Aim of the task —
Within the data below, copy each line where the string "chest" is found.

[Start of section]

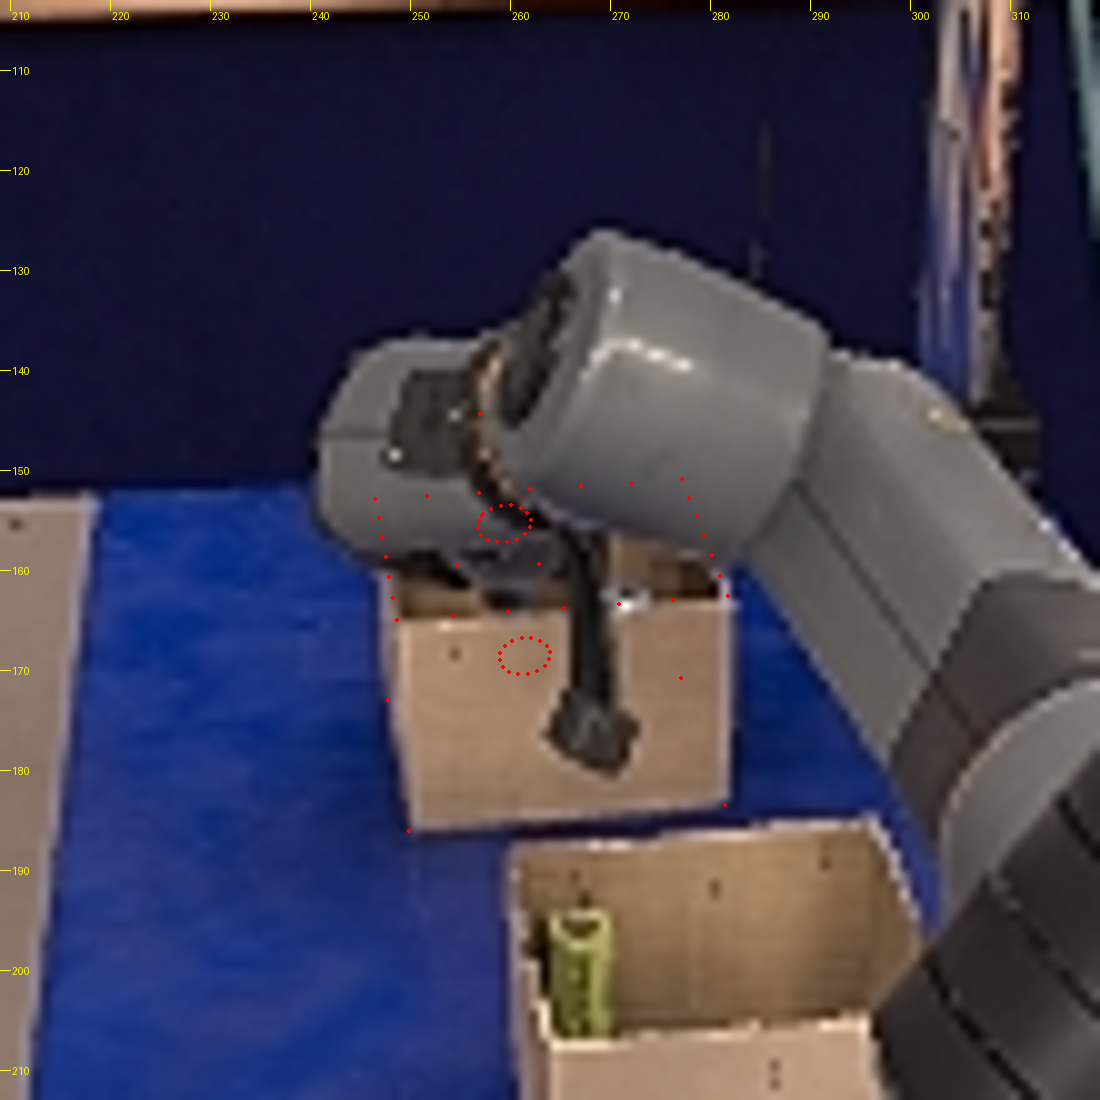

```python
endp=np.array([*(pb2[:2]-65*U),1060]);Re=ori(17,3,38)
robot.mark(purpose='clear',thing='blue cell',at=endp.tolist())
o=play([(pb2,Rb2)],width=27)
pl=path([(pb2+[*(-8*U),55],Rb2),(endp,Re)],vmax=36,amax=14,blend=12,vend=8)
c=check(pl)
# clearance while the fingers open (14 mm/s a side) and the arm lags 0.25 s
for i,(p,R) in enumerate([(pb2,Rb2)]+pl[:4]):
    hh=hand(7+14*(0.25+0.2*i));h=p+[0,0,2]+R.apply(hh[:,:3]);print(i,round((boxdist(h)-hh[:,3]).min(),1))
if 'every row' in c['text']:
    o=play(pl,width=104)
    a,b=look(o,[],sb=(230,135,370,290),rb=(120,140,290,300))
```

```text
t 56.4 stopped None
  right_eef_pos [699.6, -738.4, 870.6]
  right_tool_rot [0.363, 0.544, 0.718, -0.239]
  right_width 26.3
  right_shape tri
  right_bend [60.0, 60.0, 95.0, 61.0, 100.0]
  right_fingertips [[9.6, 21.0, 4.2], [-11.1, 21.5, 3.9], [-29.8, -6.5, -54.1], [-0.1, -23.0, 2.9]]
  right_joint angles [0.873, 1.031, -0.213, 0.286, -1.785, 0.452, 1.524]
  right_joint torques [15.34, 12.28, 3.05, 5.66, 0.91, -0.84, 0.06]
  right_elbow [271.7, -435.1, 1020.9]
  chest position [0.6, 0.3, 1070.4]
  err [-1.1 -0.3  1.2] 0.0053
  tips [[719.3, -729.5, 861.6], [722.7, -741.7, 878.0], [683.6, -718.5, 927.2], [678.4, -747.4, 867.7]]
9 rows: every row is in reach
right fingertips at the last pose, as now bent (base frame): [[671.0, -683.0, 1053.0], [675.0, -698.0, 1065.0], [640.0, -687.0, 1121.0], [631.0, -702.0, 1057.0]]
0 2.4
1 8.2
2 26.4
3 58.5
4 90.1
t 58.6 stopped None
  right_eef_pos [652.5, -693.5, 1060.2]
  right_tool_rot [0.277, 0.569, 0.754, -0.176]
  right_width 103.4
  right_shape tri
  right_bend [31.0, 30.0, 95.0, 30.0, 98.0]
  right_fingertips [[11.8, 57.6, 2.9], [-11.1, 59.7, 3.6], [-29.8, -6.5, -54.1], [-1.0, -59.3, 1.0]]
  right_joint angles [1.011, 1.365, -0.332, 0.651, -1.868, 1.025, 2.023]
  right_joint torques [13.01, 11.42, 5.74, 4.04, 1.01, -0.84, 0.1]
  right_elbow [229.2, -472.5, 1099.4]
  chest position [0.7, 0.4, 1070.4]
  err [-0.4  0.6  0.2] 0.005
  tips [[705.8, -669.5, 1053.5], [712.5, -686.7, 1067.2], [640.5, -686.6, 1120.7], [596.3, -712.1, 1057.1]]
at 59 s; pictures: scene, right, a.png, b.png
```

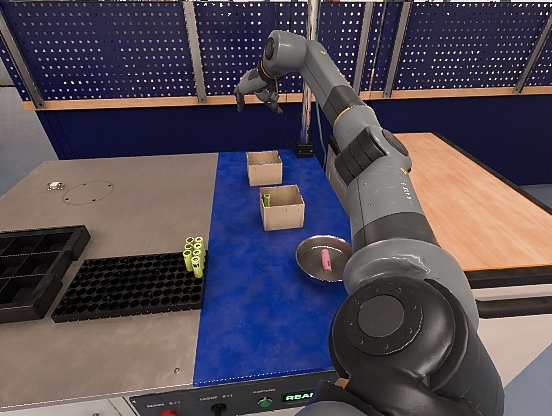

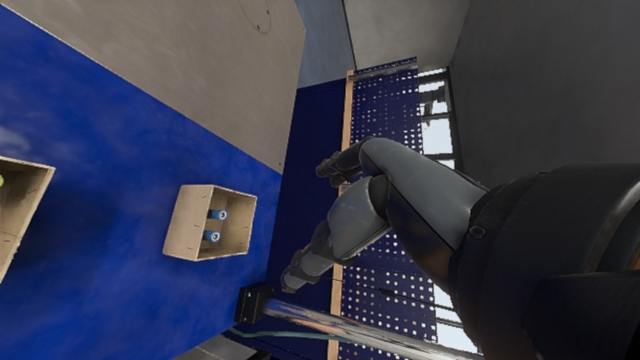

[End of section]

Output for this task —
  chest position [0.6, 0.3, 1070.4]
  chest position [0.7, 0.4, 1070.4]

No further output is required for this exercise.